RESULTS AND DISCUSSION
As shown in Fig. 1, we had two peaks of protein. One, the
larger peak (dotted arrow) eluted with PBS and not shown affinity with the fetuin-agarose
column. By other hand, the minor peak (broken arrow) eluted with 2 M of acetic
acid at pH 2.5, showed affinity with the fetuin-agarose column, conductivity
value of 5.25 and yield of 36% (data not shown). The electrophoretic gel (Fig.

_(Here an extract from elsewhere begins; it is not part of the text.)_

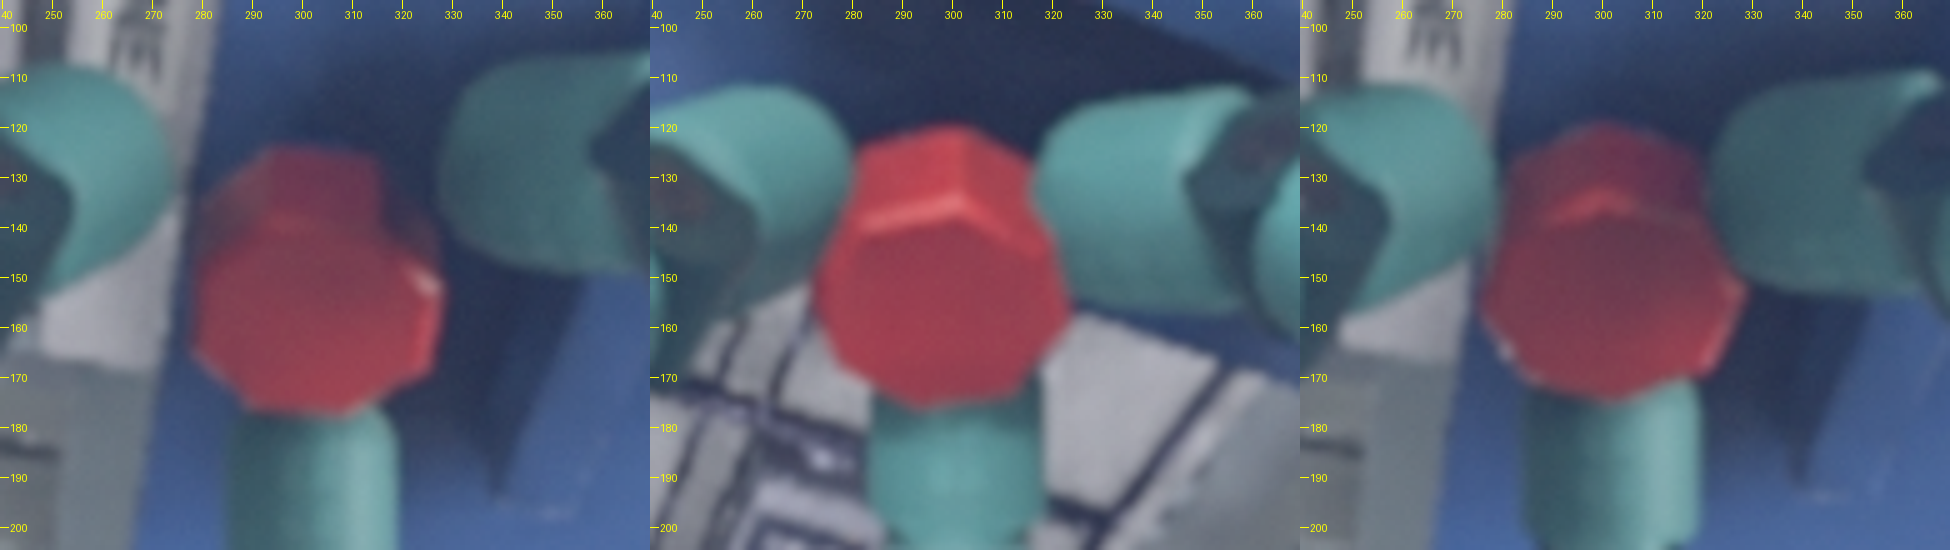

2, line 3) show the fraction eluted with 2 M of acetic acid at pH 2.5. This
line only had one band of protein of ≈ 45 kDa, suggested that is the P.
coccineus lectin.
Fig. 1: | Partial purification of lectin from runner beans (Ph. coocineus). Elution profile of a Fetuin-Agarose column loaded with a lectin extract of runner beans seed. One milliliter fraction were collected. Solid arrow point the conductivity curve. Dotted arrow point the protein eluted with PBS. Broken arrow point the lectin of Ph. coocineus, eluted with 0.2 M acetic acid pH 2.5 |
Fig. 2: | Protein patterns of fractions obtained from runner beans purification lectin. Protein were separated by SDS-PAGE 10% and the gels were stained with Coomassie blue. Line 1: Curd extract of lectin. Line 2: Fraction eluted with PBS. Line 3: Lectin eluted with 0.2 M acetic acid pH 2.5. Solid arrow pint the lectin o Ph. coccineus |
Those results show the presence of one protein like a lectin, the affinity to fetuin-agarose column, ensure this asseveration (Fig. 1, 2). But more studies we have to do for complete its characterization.